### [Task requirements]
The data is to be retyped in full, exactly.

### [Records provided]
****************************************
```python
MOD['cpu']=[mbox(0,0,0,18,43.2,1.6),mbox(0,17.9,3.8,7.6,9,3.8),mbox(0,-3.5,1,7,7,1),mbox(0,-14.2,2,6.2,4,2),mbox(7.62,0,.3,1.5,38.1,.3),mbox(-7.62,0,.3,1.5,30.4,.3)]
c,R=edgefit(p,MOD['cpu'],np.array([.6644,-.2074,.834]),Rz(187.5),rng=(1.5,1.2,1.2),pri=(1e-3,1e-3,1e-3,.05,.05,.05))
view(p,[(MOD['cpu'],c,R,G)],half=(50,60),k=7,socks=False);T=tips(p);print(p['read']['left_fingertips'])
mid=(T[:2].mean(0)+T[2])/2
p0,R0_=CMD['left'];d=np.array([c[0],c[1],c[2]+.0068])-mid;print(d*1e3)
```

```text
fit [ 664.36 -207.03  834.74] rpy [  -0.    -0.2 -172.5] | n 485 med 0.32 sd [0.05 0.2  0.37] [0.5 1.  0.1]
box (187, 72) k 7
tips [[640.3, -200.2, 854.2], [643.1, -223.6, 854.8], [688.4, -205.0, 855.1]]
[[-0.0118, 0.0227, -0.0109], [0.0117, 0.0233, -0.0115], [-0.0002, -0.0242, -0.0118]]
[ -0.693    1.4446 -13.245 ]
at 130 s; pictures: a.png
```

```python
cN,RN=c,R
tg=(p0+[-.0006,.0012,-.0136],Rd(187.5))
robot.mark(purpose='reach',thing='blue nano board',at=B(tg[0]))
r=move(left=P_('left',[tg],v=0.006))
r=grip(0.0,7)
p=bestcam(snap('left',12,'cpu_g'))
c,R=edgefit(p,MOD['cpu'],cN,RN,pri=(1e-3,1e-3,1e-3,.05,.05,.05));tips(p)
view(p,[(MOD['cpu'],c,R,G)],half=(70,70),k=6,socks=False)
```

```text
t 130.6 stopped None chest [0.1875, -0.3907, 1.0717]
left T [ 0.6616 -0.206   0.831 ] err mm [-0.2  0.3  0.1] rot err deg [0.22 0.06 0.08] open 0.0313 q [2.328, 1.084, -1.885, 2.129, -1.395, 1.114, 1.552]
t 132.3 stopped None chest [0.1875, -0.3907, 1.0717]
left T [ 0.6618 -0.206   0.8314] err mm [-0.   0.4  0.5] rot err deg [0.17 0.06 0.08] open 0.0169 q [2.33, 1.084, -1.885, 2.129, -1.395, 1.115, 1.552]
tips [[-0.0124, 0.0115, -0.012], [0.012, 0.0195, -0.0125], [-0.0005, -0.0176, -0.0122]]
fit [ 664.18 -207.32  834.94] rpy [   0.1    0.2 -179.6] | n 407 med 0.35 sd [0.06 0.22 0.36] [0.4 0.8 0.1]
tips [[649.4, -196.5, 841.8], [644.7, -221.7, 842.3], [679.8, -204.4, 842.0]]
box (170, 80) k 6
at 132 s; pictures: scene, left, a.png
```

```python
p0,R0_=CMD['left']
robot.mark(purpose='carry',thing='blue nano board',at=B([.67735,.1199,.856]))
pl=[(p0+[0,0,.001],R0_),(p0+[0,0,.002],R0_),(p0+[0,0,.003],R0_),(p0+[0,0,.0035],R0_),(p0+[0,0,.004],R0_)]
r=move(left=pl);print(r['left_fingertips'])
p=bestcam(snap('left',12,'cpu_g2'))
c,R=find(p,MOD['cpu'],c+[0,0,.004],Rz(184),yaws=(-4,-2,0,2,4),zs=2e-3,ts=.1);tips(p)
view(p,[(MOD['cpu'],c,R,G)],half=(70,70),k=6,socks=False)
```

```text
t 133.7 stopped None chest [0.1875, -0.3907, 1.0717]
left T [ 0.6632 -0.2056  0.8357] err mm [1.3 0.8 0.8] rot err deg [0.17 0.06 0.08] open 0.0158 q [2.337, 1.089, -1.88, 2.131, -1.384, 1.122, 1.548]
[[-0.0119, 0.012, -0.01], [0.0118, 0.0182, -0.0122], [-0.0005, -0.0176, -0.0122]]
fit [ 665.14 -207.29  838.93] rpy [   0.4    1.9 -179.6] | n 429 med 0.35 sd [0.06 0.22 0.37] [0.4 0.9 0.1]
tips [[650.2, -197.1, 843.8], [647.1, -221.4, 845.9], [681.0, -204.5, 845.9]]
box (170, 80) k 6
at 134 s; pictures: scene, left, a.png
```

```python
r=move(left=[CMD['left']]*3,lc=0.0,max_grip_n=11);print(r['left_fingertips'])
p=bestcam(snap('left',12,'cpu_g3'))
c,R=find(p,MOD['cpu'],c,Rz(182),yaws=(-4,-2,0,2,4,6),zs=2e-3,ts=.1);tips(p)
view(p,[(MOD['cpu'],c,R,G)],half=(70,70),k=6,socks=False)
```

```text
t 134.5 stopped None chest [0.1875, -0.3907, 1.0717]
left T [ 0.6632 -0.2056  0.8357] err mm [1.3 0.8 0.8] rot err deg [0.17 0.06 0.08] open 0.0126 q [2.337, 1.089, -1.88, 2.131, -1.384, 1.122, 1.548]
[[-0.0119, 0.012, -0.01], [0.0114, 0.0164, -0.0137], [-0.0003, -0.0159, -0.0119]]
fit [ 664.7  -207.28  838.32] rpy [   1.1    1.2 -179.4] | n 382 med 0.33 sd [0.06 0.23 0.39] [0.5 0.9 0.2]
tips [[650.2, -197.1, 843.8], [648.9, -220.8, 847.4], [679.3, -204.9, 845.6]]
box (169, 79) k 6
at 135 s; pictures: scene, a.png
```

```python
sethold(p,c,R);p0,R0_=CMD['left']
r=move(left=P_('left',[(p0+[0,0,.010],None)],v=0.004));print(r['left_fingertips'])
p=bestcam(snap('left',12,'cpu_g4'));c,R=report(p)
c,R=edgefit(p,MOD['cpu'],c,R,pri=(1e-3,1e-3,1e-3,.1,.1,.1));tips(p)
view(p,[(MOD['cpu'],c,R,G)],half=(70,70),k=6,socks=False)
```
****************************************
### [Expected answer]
```python
MOD['cpu']=[mbox(0,0,0,18,43.2,1.6),mbox(0,17.9,3.8,7.6,9,3.8),mbox(0,-3.5,1,7,7,1),mbox(0,-14.2,2,6.2,4,2),mbox(7.62,0,.3,1.5,38.1,.3),mbox(-7.62,0,.3,1.5,30.4,.3)]
c,R=edgefit(p,MOD['cpu'],np.array([.6644,-.2074,.834]),Rz(187.5),rng=(1.5,1.2,1.2),pri=(1e-3,1e-3,1e-3,.05,.05,.05))
view(p,[(MOD['cpu'],c,R,G)],half=(50,60),k=7,socks=False);T=tips(p);print(p['read']['left_fingertips'])
mid=(T[:2].mean(0)+T[2])/2
p0,R0_=CMD['left'];d=np.array([c[0],c[1],c[2]+.0068])-mid;print(d*1e3)
```

```text
fit [ 664.36 -207.03  834.74] rpy [  -0.    -0.2 -172.5] | n 485 med 0.32 sd [0.05 0.2  0.37] [0.5 1.  0.1]
box (187, 72) k 7
tips [[640.3, -200.2, 854.2], [643.1, -223.6, 854.8], [688.4, -205.0, 855.1]]
[[-0.0118, 0.0227, -0.0109], [0.0117, 0.0233, -0.0115], [-0.0002, -0.0242, -0.0118]]
[ -0.693    1.4446 -13.245 ]
at 130 s; pictures: a.png
```

```python
cN,RN=c,R
tg=(p0+[-.0006,.0012,-.0136],Rd(187.5))
robot.mark(purpose='reach',thing='blue nano board',at=B(tg[0]))
r=move(left=P_('left',[tg],v=0.006))
r=grip(0.0,7)
p=bestcam(snap('left',12,'cpu_g'))
c,R=edgefit(p,MOD['cpu'],cN,RN,pri=(1e-3,1e-3,1e-3,.05,.05,.05));tips(p)
view(p,[(MOD['cpu'],c,R,G)],half=(70,70),k=6,socks=False)
```

```text
t 130.6 stopped None chest [0.1875, -0.3907, 1.0717]
left T [ 0.6616 -0.206   0.831 ] err mm [-0.2  0.3  0.1] rot err deg [0.22 0.06 0.08] open 0.0313 q [2.328, 1.084, -1.885, 2.129, -1.395, 1.114, 1.552]
t 132.3 stopped None chest [0.1875, -0.3907, 1.0717]
left T [ 0.6618 -0.206   0.8314] err mm [-0.   0.4  0.5] rot err deg [0.17 0.06 0.08] open 0.0169 q [2.33, 1.084, -1.885, 2.129, -1.395, 1.115, 1.552]
tips [[-0.0124, 0.0115, -0.012], [0.012, 0.0195, -0.0125], [-0.0005, -0.0176, -0.0122]]
fit [ 664.18 -207.32  834.94] rpy [   0.1    0.2 -179.6] | n 407 med 0.35 sd [0.06 0.22 0.36] [0.4 0.8 0.1]
tips [[649.4, -196.5, 841.8], [644.7, -221.7, 842.3], [679.8, -204.4, 842.0]]
box (170, 80) k 6
at 132 s; pictures: scene, left, a.png
```

```python
p0,R0_=CMD['left']
robot.mark(purpose='carry',thing='blue nano board',at=B([.67735,.1199,.856]))
pl=[(p0+[0,0,.001],R0_),(p0+[0,0,.002],R0_),(p0+[0,0,.003],R0_),(p0+[0,0,.0035],R0_),(p0+[0,0,.004],R0_)]
r=move(left=pl);print(r['left_fingertips'])
p=bestcam(snap('left',12,'cpu_g2'))
c,R=find(p,MOD['cpu'],c+[0,0,.004],Rz(184),yaws=(-4,-2,0,2,4),zs=2e-3,ts=.1);tips(p)
view(p,[(MOD['cpu'],c,R,G)],half=(70,70),k=6,socks=False)
```

```text
t 133.7 stopped None chest [0.1875, -0.3907, 1.0717]
left T [ 0.6632 -0.2056  0.8357] err mm [1.3 0.8 0.8] rot err deg [0.17 0.06 0.08] open 0.0158 q [2.337, 1.089, -1.88, 2.131, -1.384, 1.122, 1.548]
[[-0.0119, 0.012, -0.01], [0.0118, 0.0182, -0.0122], [-0.0005, -0.0176, -0.0122]]
fit [ 665.14 -207.29  838.93] rpy [   0.4    1.9 -179.6] | n 429 med 0.35 sd [0.06 0.22 0.37] [0.4 0.9 0.1]
tips [[650.2, -197.1, 843.8], [647.1, -221.4, 845.9], [681.0, -204.5, 845.9]]
box (170, 80) k 6
at 134 s; pictures: scene, left, a.png
```

```python
r=move(left=[CMD['left']]*3,lc=0.0,max_grip_n=11);print(r['left_fingertips'])
p=bestcam(snap('left',12,'cpu_g3'))
c,R=find(p,MOD['cpu'],c,Rz(182),yaws=(-4,-2,0,2,4,6),zs=2e-3,ts=.1);tips(p)
view(p,[(MOD['cpu'],c,R,G)],half=(70,70),k=6,socks=False)
```

```text
t 134.5 stopped None chest [0.1875, -0.3907, 1.0717]
left T [ 0.6632 -0.2056  0.8357] err mm [1.3 0.8 0.8] rot err deg [0.17 0.06 0.08] open 0.0126 q [2.337, 1.089, -1.88, 2.131, -1.384, 1.122, 1.548]
[[-0.0119, 0.012, -0.01], [0.0114, 0.0164, -0.0137], [-0.0003, -0.0159, -0.0119]]
fit [ 664.7  -207.28  838.32] rpy [   1.1    1.2 -179.4] | n 382 med 0.33 sd [0.06 0.23 0.39] [0.5 0.9 0.2]
tips [[650.2, -197.1, 843.8], [648.9, -220.8, 847.4], [679.3, -204.9, 845.6]]
box (169, 79) k 6
at 135 s; pictures: scene, a.png
```

```python
sethold(p,c,R);p0,R0_=CMD['left']
r=move(left=P_('left',[(p0+[0,0,.010],None)],v=0.004));print(r['left_fingertips'])
p=bestcam(snap('left',12,'cpu_g4'));c,R=report(p)
c,R=edgefit(p,MOD['cpu'],c,R,pri=(1e-3,1e-3,1e-3,.1,.1,.1));tips(p)
view(p,[(MOD['cpu'],c,R,G)],half=(70,70),k=6,socks=False)
```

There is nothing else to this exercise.